As soon as the affairs of the company are fully wound up via a members’ voluntary winding up, the liquidator must make up an account of the winding up, showing how the winding up has been conducted and the property of the company has been disposed of, and thereupon call a general meeting of the company for the purposes of laying before it the account, and giving any explanation thereof. This final general meeting shall be called by advertisement in an appointed newspaper, published at least one month before the meeting. Within one week after the meeting the liquidator shall notify the Registrar of Companies in Bermuda that the company has been dissolved and the Registrar shall record that fact in accordance with the Companies Act.

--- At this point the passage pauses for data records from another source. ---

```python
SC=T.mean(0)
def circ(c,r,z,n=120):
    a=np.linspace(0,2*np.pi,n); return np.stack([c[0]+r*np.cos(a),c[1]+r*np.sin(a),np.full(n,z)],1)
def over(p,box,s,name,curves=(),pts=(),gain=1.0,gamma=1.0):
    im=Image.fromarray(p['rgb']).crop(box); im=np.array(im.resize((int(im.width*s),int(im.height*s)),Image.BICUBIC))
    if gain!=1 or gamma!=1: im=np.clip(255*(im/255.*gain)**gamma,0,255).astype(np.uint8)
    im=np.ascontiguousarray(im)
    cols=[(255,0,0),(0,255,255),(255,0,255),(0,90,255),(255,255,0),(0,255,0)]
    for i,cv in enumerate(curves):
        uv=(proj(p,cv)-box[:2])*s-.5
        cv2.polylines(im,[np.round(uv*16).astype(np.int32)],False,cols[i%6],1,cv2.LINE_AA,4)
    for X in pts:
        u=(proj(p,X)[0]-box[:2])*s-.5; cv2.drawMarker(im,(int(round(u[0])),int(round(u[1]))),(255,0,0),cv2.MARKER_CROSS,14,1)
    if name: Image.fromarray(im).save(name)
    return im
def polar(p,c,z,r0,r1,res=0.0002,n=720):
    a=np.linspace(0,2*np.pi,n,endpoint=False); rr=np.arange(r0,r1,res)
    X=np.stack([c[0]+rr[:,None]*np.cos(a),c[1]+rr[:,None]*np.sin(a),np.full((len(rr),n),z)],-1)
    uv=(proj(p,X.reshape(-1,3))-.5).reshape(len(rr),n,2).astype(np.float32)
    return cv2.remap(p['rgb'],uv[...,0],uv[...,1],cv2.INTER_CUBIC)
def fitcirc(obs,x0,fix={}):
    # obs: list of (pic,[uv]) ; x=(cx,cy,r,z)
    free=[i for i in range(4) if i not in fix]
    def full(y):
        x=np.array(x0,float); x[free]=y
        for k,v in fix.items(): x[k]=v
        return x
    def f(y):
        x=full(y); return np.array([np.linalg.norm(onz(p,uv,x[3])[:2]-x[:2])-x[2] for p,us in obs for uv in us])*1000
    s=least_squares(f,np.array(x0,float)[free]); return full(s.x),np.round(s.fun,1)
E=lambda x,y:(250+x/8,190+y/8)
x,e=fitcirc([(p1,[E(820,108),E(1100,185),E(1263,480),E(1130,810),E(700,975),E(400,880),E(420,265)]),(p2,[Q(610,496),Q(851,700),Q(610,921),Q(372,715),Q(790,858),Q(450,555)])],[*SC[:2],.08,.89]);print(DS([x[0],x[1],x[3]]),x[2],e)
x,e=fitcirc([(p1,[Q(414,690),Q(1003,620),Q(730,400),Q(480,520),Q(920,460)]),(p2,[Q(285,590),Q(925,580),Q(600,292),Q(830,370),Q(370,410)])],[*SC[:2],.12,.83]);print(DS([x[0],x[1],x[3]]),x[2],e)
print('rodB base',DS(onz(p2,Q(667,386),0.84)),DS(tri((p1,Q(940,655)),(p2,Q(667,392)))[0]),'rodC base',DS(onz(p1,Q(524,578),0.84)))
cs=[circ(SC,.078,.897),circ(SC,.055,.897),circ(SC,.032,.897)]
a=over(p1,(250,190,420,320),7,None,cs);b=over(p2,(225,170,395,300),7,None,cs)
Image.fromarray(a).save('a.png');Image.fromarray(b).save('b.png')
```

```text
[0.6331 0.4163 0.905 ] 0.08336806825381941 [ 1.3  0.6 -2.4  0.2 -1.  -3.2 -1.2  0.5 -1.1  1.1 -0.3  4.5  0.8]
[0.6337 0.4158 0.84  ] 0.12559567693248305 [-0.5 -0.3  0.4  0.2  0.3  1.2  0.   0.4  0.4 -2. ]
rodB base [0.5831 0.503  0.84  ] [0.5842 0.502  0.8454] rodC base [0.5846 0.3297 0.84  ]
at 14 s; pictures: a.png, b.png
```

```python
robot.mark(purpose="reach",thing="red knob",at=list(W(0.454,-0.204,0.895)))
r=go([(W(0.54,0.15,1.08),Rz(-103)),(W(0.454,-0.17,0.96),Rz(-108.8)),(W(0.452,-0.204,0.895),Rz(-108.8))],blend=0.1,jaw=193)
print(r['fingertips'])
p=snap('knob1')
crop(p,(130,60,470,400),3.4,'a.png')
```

In the case of a creditors’ voluntary winding up of a company, the company must call a meeting of the creditors of the company to be summoned for the day, or the next day following the day, on which the meeting of the members at which the resolution for voluntary winding up is to be proposed is held. Notice of such meeting of creditors must be sent at the same time as notice is sent to members. In addition, the company must cause a notice to appear in an appointed newspaper on at least two occasions.
The creditors and the members at their respective meetings may nominate a person to be liquidator for the purposes of winding up the affairs of the company and distributing the assets of the company, provided that if the creditors and the members nominate different persons, the person nominated by the creditors shall be the liquidator. If no person is nominated by the creditors, the person (if any) nominated by the members shall be liquidator. The creditors at the creditors’ meeting may also appoint a committee of inspection consisting of not more than five persons.
If a creditors’ voluntary winding up continues for more than one year, the liquidator is required to summon a general meeting of the company and a meeting of the creditors at the end of each year and must lay before such meetings an account of his or her acts and dealings and of the conduct of the winding up during the preceding year.
As soon as the affairs of the company are fully wound up via a creditors’ voluntary winding up, the liquidator must make up an account of the winding up, showing how the winding up has been conducted and the property of the company has been disposed of, and thereupon call a general meeting of the company and a meeting of the creditors for the purposes of laying the account before the meetings, and giving any explanation thereof. Each such meeting shall be called by advertisement in an appointed newspaper, published at least one month before the meeting. Within one week after the date of the meetings, or if the meetings are not held on the same date, after the date of the later meeting, the liquidator is required to send to the Registrar of Companies in Bermuda a copy of the account and make a return to him or her in accordance with the Companies Act. The company will be deemed to be dissolved on the expiration of three months from the registration by the Registrar of Companies in Bermuda of the account and the return. However, a Bermuda court may, on the application of the liquidator or of some other person who
appears to the court to be interested, make an order deferring the date at which the dissolution of the company is to take effect for such time as the court thinks fit.